Insomnia is best managed by treating the underlying causes rather than using medications.

Insomnia affects 20-40% of adults, with women being affected twice as much as men. About 50% of the population reports some sort of sleeping disorder in a year and up to 25% report having trouble falling asleep.

Advancing age is said to be associated with less sleep, however, the total amount slept is of a low quality since it becomes interrupted. Insomnia is more reported in older people and more prevalent in females.

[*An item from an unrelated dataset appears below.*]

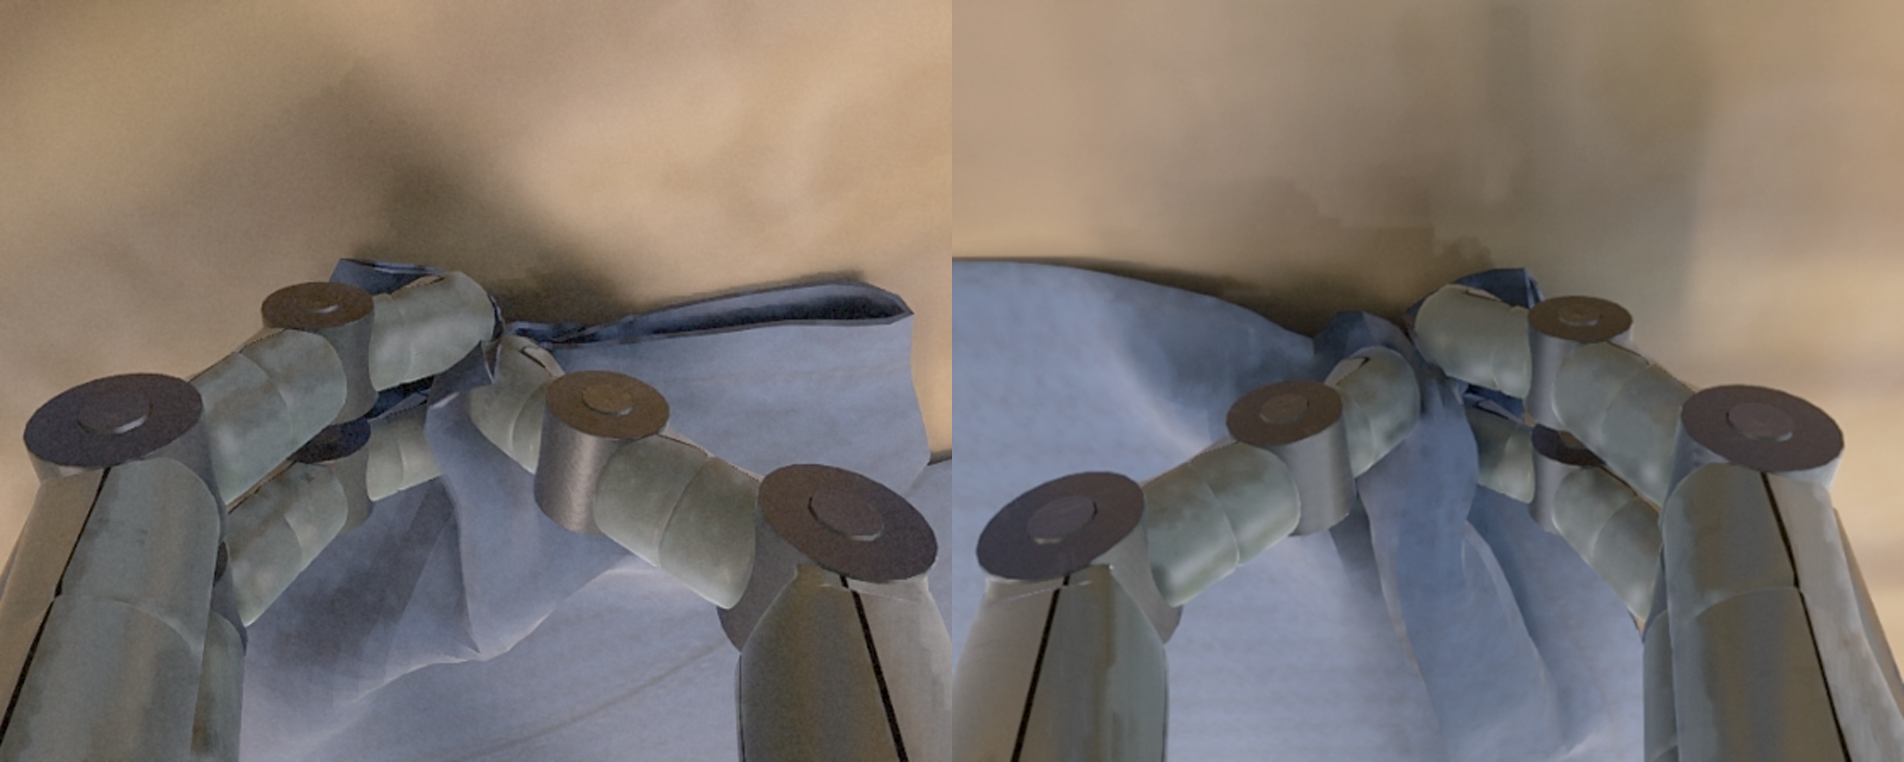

Insomnia is defined as difficulty falling or staying asleep, or a sensation of unrefreshed sleep, and is of transient (2-3 days), short term (< 2-3 weeks) or chronic (> 3 weeks) nature.

Insomnia symptom patterns include sleep-onset insomnia (difficulty falling asleep, more common in younger people), frequent nocturnal awakening (difficulty maintaining sleep, more common in older people), early morning awakening (with difficulty getting back to sleep), and difficulty functioning in the daytime due to poor sleep.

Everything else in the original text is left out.